Opposing economist asks why disincentives in carbon tax wouldn’t apply to income tax

Economists at the University of Pennsylvania and University of Bonn argue that the United States would be better off if well-heeled citizens paid the kind of high tax rates not seen since the Eisenhower administration.

According to a working paper by Bonn’s Fabian Kindermann and Penn’s Dirk Krueger published by the National Bureau of Economic Research, going back to the 1950s’ top marginal tax rate of 91 percent could be the elixir to cure the income inequality bug.

DirkKrueger.UPennKrueger told the Huffington Post a rate “between 85 and 90 percent” makes everybody better off, including people in the 1 percent.
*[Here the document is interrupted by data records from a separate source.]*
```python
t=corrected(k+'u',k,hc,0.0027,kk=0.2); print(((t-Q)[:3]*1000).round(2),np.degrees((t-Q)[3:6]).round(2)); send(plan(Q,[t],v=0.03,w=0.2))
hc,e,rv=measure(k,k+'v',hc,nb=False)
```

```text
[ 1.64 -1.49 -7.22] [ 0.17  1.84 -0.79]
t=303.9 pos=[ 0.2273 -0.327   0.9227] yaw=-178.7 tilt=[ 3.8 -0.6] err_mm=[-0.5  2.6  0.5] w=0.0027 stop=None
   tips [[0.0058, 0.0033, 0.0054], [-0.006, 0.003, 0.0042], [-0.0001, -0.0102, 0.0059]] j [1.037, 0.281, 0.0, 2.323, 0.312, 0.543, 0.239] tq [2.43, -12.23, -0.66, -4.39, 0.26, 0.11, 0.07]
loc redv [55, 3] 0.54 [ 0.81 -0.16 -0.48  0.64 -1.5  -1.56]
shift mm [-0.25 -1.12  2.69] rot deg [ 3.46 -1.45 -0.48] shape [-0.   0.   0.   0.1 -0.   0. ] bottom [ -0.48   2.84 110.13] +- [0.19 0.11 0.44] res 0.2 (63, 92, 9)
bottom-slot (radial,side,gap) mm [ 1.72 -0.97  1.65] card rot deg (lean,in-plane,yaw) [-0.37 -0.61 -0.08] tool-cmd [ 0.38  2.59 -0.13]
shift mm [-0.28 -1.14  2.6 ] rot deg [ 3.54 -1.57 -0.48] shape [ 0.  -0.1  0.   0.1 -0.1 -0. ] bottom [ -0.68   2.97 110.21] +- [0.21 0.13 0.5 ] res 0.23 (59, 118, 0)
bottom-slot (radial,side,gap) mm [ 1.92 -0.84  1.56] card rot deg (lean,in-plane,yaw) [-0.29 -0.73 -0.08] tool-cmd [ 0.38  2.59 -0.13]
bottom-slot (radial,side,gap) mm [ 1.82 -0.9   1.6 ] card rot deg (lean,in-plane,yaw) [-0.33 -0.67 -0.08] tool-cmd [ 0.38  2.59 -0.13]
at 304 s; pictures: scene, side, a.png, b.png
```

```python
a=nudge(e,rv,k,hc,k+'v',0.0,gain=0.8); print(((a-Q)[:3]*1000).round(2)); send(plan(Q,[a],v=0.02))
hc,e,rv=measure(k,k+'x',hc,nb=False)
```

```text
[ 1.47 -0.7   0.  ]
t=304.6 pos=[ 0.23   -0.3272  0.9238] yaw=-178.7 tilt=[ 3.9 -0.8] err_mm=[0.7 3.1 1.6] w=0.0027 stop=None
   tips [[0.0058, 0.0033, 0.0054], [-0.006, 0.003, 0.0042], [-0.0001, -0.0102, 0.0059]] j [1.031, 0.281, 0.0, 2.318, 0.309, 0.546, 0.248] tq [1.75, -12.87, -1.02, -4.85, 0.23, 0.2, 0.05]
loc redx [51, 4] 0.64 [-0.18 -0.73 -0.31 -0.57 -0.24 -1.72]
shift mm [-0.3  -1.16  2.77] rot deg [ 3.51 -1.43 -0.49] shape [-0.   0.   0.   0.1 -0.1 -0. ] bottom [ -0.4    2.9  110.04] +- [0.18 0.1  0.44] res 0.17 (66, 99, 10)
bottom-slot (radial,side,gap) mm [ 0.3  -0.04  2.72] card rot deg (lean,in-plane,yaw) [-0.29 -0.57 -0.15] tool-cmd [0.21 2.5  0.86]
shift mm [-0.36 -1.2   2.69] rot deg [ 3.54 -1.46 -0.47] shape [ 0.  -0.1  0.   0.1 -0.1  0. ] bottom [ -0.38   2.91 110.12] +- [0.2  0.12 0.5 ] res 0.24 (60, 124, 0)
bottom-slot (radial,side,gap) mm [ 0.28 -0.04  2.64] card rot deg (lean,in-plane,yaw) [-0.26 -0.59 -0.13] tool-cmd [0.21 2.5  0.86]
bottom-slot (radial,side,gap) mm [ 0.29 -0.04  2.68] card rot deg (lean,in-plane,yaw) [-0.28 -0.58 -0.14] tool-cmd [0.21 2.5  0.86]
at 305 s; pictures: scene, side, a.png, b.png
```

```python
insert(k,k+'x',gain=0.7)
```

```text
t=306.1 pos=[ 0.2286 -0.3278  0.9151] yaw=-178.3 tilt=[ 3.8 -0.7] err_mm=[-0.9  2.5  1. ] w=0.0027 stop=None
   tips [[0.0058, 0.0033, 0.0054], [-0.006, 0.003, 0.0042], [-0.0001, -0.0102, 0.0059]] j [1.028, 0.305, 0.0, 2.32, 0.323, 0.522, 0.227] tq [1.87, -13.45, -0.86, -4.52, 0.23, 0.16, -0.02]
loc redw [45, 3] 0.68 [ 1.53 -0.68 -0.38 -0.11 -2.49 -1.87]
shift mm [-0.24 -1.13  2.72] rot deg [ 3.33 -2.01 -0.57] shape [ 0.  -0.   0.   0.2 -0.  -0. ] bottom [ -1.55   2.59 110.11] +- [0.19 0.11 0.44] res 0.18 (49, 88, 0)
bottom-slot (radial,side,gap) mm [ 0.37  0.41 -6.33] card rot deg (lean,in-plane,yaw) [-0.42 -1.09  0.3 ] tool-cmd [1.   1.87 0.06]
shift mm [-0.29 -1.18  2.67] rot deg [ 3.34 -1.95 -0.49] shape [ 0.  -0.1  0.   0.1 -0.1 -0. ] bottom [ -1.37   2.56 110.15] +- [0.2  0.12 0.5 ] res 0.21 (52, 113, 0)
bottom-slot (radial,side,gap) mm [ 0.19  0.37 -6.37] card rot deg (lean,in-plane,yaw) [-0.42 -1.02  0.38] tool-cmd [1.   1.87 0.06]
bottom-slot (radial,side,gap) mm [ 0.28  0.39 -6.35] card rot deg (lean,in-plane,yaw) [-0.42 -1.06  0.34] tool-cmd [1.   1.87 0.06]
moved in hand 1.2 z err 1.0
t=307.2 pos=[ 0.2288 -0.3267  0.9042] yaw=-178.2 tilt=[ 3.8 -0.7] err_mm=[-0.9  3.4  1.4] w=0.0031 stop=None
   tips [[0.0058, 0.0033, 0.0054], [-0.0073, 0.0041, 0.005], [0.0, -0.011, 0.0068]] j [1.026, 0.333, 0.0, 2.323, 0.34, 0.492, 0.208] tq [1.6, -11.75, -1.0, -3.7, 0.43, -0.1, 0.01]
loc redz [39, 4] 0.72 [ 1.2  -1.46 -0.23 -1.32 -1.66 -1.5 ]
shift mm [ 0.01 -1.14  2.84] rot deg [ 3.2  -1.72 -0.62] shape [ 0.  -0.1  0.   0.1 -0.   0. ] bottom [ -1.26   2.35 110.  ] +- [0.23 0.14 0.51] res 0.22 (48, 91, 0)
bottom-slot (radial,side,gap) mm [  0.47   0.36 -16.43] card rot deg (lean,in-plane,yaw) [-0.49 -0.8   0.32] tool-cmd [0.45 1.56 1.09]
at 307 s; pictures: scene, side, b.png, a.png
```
“High marginal tax rates provide social insurance against not making it into the 1 percent,” Krueger said. The Huffington Post said they would primarily fall upon “celebrities, sports stars, and entrepreneurs — people with innate talents that are hugely rewarding, but only for a short period of time.”

If marginal rates are ratcheted sky-high for top earners and low for everyone else, then there is a better than average chance that a typical American will pay very low tax rates, according to Krueger.

Data from a Treasury Department study spanning 1975 to 2005, however, show that the movement between low- and high-income brackets is more complicated than Krueger suggests.

The Treasury study found that taxpayers who were in the bottom 20 percent in income in 1996 increased their income by 91 percent by 2005, and those in the top 1 percent saw their wealth decline.

The study also found that more than three in four working Americans whose incomes were in the bottom 20 percent in 1975 were in the top 40 percent of income earners by 1991. The data also show that only 5 percent of those initially in the bottom stratum were still there in 1991.

Krueger and Kindermann’s working paper also contends that everybody would be better off if the top marginal tax rate which stands at 36 percent, were increased nearly three-foldn people earning more than $250,000.

Other economists told The College Fix that Krueger and Kindermann’s recommendations would disincentivize entrepreneurism.

SteveHorwitz.StLawrenceUSteve Horwitz, chair of the economics department at St. Lawrence University, said in an email that raising marginal rates would spur entrepreneurs and business owners to move their money elsewhere.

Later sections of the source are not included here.